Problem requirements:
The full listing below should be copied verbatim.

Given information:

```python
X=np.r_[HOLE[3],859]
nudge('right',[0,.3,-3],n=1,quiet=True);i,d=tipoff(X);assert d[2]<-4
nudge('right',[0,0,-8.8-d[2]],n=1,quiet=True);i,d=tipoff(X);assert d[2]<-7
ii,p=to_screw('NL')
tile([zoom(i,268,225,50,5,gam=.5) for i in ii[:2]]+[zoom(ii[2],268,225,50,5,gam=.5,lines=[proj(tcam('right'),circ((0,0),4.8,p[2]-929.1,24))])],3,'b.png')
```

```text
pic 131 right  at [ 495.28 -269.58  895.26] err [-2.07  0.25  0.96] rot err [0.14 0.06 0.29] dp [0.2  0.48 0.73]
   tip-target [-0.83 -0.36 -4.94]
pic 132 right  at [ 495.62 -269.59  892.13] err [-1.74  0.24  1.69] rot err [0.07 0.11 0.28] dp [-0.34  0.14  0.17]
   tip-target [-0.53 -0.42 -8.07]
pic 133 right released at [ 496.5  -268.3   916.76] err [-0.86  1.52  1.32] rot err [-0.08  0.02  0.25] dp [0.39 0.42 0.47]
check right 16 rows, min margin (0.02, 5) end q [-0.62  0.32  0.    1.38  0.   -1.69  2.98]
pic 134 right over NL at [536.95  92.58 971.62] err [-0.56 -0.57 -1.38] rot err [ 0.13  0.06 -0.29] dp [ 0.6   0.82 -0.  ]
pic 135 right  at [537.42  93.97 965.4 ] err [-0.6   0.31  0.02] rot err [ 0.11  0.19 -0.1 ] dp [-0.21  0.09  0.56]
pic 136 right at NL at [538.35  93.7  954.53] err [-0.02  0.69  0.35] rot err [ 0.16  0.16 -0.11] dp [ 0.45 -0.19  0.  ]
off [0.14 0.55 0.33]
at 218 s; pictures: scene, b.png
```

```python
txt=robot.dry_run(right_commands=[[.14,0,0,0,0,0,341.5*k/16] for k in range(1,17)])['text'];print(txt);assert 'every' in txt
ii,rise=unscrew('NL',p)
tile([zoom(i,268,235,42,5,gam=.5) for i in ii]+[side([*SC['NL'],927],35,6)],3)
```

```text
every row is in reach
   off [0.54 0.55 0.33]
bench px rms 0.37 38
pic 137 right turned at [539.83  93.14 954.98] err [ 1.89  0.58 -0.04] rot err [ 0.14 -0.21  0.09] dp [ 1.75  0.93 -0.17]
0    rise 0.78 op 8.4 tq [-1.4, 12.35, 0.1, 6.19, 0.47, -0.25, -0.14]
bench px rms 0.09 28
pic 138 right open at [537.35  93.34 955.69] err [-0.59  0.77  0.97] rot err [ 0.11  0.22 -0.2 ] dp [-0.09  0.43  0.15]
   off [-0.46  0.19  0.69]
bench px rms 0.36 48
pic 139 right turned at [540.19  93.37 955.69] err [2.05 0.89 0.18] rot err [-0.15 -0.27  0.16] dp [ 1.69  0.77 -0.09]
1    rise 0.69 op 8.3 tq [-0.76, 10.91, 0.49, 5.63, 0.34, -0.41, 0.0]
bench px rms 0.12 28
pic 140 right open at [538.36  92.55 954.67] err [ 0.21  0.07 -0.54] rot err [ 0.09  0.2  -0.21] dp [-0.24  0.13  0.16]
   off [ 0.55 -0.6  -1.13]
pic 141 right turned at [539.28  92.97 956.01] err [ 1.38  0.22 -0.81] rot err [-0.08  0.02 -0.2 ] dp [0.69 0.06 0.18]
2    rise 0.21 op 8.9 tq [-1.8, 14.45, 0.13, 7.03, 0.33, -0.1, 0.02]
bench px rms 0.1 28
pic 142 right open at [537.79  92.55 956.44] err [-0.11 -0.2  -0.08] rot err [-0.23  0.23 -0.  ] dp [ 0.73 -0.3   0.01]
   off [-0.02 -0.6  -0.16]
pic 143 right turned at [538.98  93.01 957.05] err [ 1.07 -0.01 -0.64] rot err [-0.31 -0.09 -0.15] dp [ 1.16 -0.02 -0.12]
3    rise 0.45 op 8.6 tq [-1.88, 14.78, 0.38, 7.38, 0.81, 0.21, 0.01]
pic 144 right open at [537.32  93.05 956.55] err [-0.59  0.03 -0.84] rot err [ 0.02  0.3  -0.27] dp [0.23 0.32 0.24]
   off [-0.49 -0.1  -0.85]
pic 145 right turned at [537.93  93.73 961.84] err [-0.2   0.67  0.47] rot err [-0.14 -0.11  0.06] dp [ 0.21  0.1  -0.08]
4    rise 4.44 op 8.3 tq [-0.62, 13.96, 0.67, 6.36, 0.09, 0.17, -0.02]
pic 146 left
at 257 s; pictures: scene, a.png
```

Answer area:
```python
X=np.r_[HOLE[3],859]
nudge('right',[0,.3,-3],n=1,quiet=True);i,d=tipoff(X);assert d[2]<-4
nudge('right',[0,0,-8.8-d[2]],n=1,quiet=True);i,d=tipoff(X);assert d[2]<-7
ii,p=to_screw('NL')
tile([zoom(i,268,225,50,5,gam=.5) for i in ii[:2]]+[zoom(ii[2],268,225,50,5,gam=.5,lines=[proj(tcam('right'),circ((0,0),4.8,p[2]-929.1,24))])],3,'b.png')
```

```text
pic 131 right  at [ 495.28 -269.58  895.26] err [-2.07  0.25  0.96] rot err [0.14 0.06 0.29] dp [0.2  0.48 0.73]
   tip-target [-0.83 -0.36 -4.94]
pic 132 right  at [ 495.62 -269.59  892.13] err [-1.74  0.24  1.69] rot err [0.07 0.11 0.28] dp [-0.34  0.14  0.17]
   tip-target [-0.53 -0.42 -8.07]
pic 133 right released at [ 496.5  -268.3   916.76] err [-0.86  1.52  1.32] rot err [-0.08  0.02  0.25] dp [0.39 0.42 0.47]
check right 16 rows, min margin (0.02, 5) end q [-0.62  0.32  0.    1.38  0.   -1.69  2.98]
pic 134 right over NL at [536.95  92.58 971.62] err [-0.56 -0.57 -1.38] rot err [ 0.13  0.06 -0.29] dp [ 0.6   0.82 -0.  ]
pic 135 right  at [537.42  93.97 965.4 ] err [-0.6   0.31  0.02] rot err [ 0.11  0.19 -0.1 ] dp [-0.21  0.09  0.56]
pic 136 right at NL at [538.35  93.7  954.53] err [-0.02  0.69  0.35] rot err [ 0.16  0.16 -0.11] dp [ 0.45 -0.19  0.  ]
off [0.14 0.55 0.33]
at 218 s; pictures: scene, b.png
```

```python
txt=robot.dry_run(right_commands=[[.14,0,0,0,0,0,341.5*k/16] for k in range(1,17)])['text'];print(txt);assert 'every' in txt
ii,rise=unscrew('NL',p)
tile([zoom(i,268,235,42,5,gam=.5) for i in ii]+[side([*SC['NL'],927],35,6)],3)
```

```text
every row is in reach
   off [0.54 0.55 0.33]
bench px rms 0.37 38
pic 137 right turned at [539.83  93.14 954.98] err [ 1.89  0.58 -0.04] rot err [ 0.14 -0.21  0.09] dp [ 1.75  0.93 -0.17]
0    rise 0.78 op 8.4 tq [-1.4, 12.35, 0.1, 6.19, 0.47, -0.25, -0.14]
bench px rms 0.09 28
pic 138 right open at [537.35  93.34 955.69] err [-0.59  0.77  0.97] rot err [ 0.11  0.22 -0.2 ] dp [-0.09  0.43  0.15]
   off [-0.46  0.19  0.69]
bench px rms 0.36 48
pic 139 right turned at [540.19  93.37 955.69] err [2.05 0.89 0.18] rot err [-0.15 -0.27  0.16] dp [ 1.69  0.77 -0.09]
1    rise 0.69 op 8.3 tq [-0.76, 10.91, 0.49, 5.63, 0.34, -0.41, 0.0]
bench px rms 0.12 28
pic 140 right open at [538.36  92.55 954.67] err [ 0.21  0.07 -0.54] rot err [ 0.09  0.2  -0.21] dp [-0.24  0.13  0.16]
   off [ 0.55 -0.6  -1.13]
pic 141 right turned at [539.28  92.97 956.01] err [ 1.38  0.22 -0.81] rot err [-0.08  0.02 -0.2 ] dp [0.69 0.06 0.18]
2    rise 0.21 op 8.9 tq [-1.8, 14.45, 0.13, 7.03, 0.33, -0.1, 0.02]
bench px rms 0.1 28
pic 142 right open at [537.79  92.55 956.44] err [-0.11 -0.2  -0.08] rot err [-0.23  0.23 -0.  ] dp [ 0.73 -0.3   0.01]
   off [-0.02 -0.6  -0.16]
pic 143 right turned at [538.98  93.01 957.05] err [ 1.07 -0.01 -0.64] rot err [-0.31 -0.09 -0.15] dp [ 1.16 -0.02 -0.12]
3    rise 0.45 op 8.6 tq [-1.88, 14.78, 0.38, 7.38, 0.81, 0.21, 0.01]
pic 144 right open at [537.32  93.05 956.55] err [-0.59  0.03 -0.84] rot err [ 0.02  0.3  -0.27] dp [0.23 0.32 0.24]
   off [-0.49 -0.1  -0.85]
pic 145 right turned at [537.93  93.73 961.84] err [-0.2   0.67  0.47] rot err [-0.14 -0.11  0.06] dp [ 0.21  0.1  -0.08]
4    rise 4.44 op 8.3 tq [-0.62, 13.96, 0.67, 6.36, 0.09, 0.17, -0.02]
pic 146 left
at 257 s; pictures: scene, a.png
```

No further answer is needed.